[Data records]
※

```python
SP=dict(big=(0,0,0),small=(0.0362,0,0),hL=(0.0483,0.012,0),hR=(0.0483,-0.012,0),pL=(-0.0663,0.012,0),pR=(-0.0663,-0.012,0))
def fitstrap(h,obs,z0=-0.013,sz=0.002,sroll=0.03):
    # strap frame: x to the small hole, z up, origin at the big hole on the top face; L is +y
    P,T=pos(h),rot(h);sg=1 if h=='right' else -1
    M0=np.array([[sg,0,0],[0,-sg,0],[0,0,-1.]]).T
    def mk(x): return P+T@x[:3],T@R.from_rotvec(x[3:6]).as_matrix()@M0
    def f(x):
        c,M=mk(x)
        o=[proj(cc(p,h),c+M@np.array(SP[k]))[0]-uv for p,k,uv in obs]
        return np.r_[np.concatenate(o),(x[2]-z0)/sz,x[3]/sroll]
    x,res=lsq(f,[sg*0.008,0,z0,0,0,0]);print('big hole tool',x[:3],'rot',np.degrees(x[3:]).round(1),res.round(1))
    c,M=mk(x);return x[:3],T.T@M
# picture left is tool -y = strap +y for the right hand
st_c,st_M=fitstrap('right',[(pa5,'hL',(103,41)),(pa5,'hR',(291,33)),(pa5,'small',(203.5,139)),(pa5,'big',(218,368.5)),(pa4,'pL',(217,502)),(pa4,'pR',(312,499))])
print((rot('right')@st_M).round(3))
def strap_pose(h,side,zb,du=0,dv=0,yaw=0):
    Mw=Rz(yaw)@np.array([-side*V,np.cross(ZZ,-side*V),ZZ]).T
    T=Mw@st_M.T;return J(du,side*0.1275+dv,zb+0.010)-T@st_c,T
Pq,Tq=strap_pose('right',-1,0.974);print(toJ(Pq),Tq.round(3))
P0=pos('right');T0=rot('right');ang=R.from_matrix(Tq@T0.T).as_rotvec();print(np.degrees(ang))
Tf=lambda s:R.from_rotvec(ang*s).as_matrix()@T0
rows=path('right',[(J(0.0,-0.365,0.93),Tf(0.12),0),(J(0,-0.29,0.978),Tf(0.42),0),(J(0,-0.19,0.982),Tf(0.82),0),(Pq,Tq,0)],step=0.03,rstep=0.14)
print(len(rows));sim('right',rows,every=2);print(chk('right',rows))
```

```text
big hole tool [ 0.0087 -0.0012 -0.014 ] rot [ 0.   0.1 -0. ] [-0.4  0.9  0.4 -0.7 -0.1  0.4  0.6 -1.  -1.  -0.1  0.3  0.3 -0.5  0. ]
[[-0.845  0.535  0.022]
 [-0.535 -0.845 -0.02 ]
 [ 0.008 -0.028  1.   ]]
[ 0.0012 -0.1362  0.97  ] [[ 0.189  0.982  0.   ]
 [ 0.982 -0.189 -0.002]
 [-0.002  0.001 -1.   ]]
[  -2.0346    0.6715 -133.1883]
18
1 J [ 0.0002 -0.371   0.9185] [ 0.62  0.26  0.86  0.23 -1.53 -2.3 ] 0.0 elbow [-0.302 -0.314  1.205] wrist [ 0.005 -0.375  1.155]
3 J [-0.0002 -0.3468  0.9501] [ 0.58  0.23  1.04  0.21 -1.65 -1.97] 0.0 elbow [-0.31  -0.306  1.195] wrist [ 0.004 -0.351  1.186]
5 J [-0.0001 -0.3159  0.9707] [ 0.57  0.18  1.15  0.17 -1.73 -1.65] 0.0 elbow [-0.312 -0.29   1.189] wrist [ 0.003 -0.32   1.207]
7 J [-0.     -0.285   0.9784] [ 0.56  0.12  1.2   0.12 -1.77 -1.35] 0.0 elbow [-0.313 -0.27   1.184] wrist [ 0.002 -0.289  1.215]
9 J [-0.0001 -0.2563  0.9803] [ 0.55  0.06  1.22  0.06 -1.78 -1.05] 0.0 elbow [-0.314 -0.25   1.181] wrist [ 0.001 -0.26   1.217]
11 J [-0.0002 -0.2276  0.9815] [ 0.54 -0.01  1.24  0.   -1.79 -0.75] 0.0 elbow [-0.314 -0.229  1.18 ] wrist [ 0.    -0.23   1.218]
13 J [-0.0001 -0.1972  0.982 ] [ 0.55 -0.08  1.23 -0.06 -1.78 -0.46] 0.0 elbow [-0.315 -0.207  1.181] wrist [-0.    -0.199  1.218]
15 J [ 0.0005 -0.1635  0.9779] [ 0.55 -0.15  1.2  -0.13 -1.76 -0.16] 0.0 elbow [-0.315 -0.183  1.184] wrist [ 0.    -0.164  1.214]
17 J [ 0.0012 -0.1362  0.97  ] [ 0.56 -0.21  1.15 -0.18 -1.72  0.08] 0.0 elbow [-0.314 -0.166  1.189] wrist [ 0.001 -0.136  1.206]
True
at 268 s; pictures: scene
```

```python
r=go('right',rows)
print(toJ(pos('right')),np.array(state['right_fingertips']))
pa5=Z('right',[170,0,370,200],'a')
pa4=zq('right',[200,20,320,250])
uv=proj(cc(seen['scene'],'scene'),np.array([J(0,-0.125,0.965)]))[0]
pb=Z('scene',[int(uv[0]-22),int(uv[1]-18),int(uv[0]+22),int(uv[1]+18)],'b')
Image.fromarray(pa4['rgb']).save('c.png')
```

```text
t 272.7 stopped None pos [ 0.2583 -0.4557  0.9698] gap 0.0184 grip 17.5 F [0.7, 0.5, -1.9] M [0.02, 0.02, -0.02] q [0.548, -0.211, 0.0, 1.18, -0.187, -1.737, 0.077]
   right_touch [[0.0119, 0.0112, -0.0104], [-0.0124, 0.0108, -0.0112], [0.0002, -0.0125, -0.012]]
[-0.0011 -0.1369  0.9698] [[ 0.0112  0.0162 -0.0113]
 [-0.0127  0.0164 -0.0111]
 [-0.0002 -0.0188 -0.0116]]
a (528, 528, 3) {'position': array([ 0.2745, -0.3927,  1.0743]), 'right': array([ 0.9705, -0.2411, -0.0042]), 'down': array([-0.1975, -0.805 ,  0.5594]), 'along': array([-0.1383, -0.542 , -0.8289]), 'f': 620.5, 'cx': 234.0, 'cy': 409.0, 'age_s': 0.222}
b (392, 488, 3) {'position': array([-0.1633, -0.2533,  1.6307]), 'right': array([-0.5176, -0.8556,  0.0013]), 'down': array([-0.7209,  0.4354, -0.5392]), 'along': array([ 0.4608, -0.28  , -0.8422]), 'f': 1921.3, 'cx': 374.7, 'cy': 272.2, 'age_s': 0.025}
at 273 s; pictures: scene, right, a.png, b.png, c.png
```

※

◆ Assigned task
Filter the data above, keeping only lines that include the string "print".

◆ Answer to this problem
    x,res=lsq(f,[sg*0.008,0,z0,0,0,0]);print('big hole tool',x[:3],'rot',np.degrees(x[3:]).round(1),res.round(1))
print((rot('right')@st_M).round(3))
Pq,Tq=strap_pose('right',-1,0.974);print(toJ(Pq),Tq.round(3))
P0=pos('right');T0=rot('right');ang=R.from_matrix(Tq@T0.T).as_rotvec();print(np.degrees(ang))
print(len(rows));sim('right',rows,every=2);print(chk('right',rows))
print(toJ(pos('right')),np.array(state['right_fingertips']))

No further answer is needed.